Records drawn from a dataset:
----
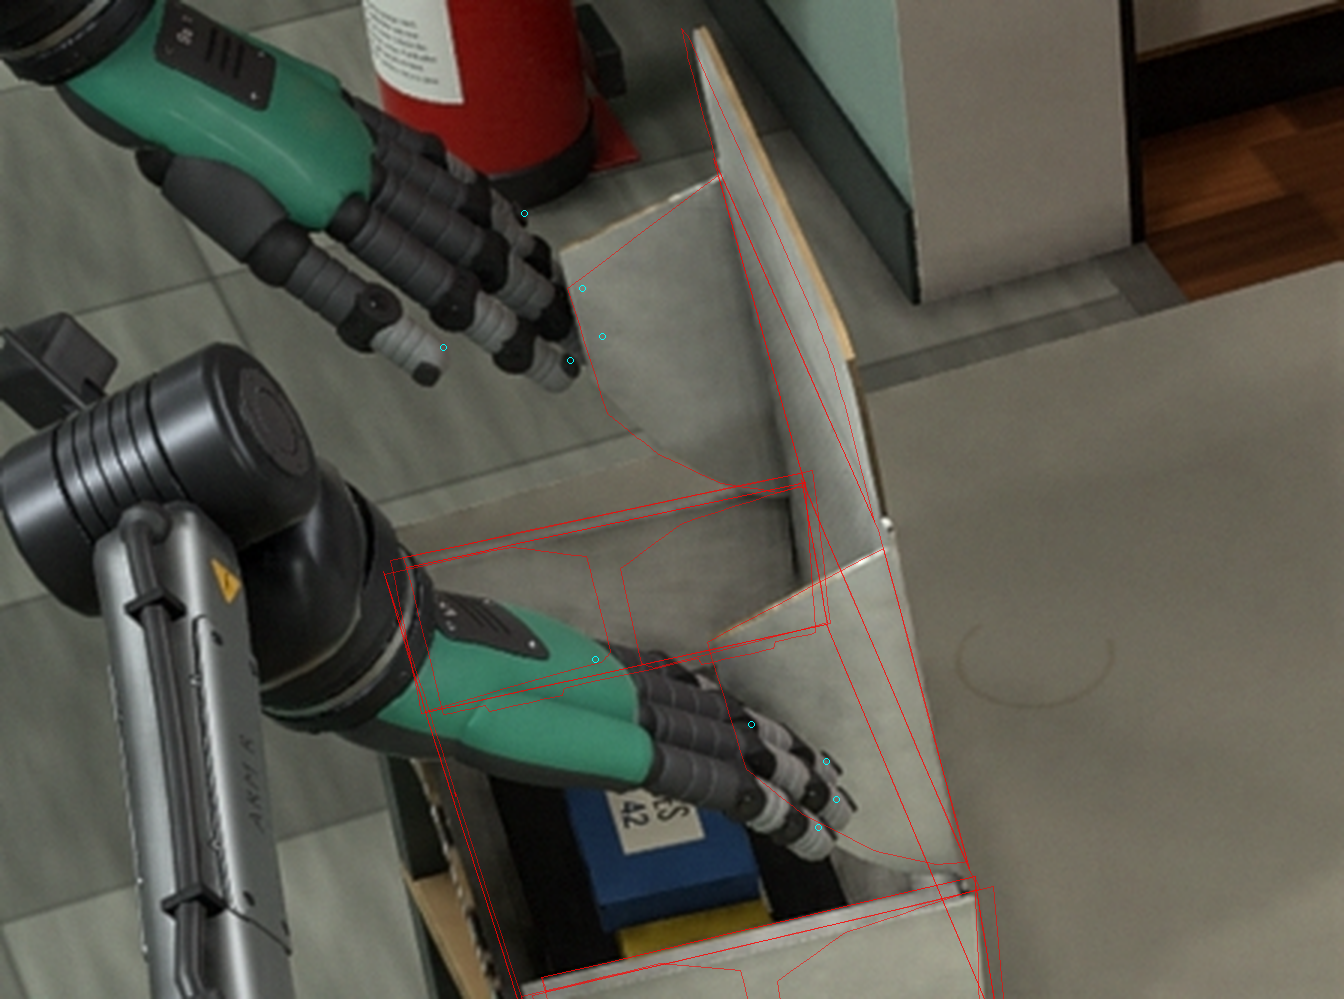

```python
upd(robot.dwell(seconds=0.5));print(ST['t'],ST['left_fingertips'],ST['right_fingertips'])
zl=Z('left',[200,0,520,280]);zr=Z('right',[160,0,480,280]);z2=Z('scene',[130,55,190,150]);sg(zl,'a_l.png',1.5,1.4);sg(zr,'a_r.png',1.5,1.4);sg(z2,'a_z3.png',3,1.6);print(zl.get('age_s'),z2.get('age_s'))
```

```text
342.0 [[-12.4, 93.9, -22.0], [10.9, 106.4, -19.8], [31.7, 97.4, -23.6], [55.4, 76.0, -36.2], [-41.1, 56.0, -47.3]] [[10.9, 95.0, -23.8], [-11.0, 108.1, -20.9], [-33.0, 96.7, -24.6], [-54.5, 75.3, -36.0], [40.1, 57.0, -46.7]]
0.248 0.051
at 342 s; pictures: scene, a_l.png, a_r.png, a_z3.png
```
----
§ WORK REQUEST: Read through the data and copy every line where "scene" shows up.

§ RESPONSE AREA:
zl=Z('left',[200,0,520,280]);zr=Z('right',[160,0,480,280]);z2=Z('scene',[130,55,190,150]);sg(zl,'a_l.png',1.5,1.4);sg(zr,'a_r.png',1.5,1.4);sg(z2,'a_z3.png',3,1.6);print(zl.get('age_s'),z2.get('age_s'))
at 342 s; pictures: scene, a_l.png, a_r.png, a_z3.png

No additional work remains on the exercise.